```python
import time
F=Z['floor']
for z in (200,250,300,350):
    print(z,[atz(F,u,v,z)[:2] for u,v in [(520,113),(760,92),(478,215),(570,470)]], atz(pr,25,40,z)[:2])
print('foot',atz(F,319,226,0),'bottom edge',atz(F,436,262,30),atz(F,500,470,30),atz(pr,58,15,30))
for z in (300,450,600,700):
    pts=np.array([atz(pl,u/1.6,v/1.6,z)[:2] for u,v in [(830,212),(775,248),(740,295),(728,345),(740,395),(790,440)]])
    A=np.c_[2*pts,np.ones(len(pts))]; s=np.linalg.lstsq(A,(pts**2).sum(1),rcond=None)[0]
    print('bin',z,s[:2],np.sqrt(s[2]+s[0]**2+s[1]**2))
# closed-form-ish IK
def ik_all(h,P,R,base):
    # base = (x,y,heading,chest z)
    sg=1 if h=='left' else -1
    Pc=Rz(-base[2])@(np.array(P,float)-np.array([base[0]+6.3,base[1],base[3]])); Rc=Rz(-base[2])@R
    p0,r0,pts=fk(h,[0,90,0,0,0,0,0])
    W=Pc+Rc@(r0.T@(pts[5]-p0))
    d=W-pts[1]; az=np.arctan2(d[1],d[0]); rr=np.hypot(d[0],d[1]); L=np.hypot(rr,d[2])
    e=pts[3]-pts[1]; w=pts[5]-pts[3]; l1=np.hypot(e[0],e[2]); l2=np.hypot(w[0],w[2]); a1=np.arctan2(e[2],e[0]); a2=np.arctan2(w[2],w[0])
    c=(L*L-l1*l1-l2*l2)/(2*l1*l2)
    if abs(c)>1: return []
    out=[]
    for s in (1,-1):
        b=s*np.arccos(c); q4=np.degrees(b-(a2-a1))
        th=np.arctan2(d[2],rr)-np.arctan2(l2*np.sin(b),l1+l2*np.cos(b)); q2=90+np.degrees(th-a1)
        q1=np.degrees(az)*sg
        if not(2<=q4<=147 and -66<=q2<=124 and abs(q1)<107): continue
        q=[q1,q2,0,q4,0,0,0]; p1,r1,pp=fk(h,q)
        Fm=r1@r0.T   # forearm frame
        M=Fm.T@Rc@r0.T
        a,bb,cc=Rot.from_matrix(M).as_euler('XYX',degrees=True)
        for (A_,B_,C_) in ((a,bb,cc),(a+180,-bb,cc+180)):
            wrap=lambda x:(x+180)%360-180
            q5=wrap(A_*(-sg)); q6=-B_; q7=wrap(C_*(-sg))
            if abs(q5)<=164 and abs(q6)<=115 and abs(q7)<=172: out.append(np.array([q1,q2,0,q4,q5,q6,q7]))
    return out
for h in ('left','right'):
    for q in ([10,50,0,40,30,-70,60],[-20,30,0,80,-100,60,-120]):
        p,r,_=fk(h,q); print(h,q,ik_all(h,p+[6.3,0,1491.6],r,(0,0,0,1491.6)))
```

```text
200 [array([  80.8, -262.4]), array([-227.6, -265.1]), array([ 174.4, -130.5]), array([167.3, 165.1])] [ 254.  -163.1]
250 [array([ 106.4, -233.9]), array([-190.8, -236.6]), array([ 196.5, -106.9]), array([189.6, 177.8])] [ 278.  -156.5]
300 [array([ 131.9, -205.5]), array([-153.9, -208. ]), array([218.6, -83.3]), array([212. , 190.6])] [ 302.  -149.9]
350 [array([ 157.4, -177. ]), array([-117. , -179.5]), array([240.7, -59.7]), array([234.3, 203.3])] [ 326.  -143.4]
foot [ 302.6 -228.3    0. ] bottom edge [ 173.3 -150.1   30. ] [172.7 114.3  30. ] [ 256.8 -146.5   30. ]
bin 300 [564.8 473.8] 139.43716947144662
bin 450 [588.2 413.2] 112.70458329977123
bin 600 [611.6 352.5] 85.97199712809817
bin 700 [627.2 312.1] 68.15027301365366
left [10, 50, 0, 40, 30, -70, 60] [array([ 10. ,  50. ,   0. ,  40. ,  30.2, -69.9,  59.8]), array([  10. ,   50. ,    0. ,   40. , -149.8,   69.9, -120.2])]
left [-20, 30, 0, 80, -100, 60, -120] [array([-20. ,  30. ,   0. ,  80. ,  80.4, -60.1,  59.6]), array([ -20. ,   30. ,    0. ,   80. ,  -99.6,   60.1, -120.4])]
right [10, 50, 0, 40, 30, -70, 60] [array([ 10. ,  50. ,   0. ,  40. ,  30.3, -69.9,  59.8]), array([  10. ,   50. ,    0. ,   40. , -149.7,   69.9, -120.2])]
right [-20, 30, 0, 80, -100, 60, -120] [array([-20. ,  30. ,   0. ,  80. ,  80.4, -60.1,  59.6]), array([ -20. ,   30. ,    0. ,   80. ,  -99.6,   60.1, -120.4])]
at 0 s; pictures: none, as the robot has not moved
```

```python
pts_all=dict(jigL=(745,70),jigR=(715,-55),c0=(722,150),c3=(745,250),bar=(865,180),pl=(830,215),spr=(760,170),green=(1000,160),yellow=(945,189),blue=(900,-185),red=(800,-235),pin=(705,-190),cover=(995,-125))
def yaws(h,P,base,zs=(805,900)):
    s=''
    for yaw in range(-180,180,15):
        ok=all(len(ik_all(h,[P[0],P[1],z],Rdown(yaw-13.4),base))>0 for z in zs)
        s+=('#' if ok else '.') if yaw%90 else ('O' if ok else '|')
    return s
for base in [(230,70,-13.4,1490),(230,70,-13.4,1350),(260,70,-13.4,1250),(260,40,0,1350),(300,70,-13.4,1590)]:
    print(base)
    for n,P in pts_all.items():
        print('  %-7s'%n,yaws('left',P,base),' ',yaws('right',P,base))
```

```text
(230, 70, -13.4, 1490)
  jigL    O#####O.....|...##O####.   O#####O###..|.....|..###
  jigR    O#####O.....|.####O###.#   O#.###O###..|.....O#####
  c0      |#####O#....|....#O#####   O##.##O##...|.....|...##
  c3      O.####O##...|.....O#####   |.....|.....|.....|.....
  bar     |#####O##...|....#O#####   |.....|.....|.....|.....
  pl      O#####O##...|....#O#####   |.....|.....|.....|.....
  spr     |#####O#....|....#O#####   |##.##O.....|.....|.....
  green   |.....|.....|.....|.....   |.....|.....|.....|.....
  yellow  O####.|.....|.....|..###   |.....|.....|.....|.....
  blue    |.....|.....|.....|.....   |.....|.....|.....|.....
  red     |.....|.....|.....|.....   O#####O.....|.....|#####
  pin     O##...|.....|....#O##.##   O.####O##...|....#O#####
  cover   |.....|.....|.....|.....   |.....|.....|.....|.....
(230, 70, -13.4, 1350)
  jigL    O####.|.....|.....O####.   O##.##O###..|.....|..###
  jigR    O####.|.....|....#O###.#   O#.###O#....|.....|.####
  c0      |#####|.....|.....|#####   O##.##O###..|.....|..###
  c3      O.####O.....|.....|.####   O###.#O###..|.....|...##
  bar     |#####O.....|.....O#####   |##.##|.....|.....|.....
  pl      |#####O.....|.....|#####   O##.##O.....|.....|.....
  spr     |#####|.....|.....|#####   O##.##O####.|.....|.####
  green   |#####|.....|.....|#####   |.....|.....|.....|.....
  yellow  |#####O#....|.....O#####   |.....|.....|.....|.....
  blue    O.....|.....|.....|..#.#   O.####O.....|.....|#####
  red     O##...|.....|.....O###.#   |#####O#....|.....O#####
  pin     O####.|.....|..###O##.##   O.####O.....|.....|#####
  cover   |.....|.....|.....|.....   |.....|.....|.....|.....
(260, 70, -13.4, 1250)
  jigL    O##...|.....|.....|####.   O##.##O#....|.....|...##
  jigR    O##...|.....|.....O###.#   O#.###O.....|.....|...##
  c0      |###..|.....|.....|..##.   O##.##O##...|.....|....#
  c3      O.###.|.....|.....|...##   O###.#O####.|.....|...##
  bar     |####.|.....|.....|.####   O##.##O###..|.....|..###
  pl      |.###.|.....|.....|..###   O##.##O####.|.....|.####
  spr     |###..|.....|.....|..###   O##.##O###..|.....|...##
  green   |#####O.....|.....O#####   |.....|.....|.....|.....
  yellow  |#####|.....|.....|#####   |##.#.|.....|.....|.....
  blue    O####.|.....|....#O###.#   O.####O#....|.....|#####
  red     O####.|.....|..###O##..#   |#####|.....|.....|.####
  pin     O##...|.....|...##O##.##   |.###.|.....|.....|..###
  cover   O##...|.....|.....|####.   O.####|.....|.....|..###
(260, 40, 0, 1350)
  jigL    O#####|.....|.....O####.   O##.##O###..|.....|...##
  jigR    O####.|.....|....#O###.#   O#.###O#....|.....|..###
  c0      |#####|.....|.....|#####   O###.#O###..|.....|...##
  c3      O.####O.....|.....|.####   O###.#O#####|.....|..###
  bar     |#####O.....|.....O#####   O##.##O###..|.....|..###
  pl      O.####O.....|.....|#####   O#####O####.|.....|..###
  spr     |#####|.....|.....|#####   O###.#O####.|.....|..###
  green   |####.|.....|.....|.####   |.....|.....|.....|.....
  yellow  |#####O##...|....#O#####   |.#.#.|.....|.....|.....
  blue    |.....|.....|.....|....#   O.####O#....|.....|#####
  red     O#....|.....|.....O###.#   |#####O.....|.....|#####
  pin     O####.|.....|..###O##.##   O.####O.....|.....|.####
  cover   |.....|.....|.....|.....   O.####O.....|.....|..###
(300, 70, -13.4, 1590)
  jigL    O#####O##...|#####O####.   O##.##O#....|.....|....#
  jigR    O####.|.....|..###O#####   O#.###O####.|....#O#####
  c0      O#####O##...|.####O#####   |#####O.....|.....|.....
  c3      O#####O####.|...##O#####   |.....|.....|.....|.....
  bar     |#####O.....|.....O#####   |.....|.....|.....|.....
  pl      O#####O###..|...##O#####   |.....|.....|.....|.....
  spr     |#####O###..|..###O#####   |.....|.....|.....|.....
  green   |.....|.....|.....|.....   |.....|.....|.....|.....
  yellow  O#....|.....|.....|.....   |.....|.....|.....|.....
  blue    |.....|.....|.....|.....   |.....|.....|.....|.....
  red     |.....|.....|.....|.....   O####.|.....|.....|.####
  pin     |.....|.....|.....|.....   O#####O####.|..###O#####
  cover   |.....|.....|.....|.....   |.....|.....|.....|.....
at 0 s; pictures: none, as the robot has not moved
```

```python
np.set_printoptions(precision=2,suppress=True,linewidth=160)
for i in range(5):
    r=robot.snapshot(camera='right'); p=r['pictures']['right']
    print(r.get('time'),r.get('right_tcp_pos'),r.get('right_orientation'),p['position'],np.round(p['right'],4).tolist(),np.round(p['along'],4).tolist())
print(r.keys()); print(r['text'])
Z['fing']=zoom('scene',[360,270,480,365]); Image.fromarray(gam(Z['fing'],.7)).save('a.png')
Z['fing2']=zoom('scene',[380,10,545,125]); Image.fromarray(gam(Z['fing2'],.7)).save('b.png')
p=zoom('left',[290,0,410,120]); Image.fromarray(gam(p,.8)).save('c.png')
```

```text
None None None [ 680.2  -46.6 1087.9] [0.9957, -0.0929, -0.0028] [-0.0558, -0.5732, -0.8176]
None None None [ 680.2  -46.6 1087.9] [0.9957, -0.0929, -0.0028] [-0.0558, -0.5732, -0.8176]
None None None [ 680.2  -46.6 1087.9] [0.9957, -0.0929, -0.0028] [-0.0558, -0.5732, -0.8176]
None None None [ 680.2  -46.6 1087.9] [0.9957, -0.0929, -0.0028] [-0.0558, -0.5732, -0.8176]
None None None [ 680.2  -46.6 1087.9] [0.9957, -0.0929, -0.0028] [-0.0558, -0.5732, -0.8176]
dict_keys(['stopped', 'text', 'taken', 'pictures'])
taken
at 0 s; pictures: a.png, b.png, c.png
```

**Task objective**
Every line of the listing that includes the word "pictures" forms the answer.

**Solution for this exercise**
at 0 s; pictures: none, as the robot has not moved
at 0 s; pictures: none, as the robot has not moved
    r=robot.snapshot(camera='right'); p=r['pictures']['right']
dict_keys(['stopped', 'text', 'taken', 'pictures'])
at 0 s; pictures: a.png, b.png, c.png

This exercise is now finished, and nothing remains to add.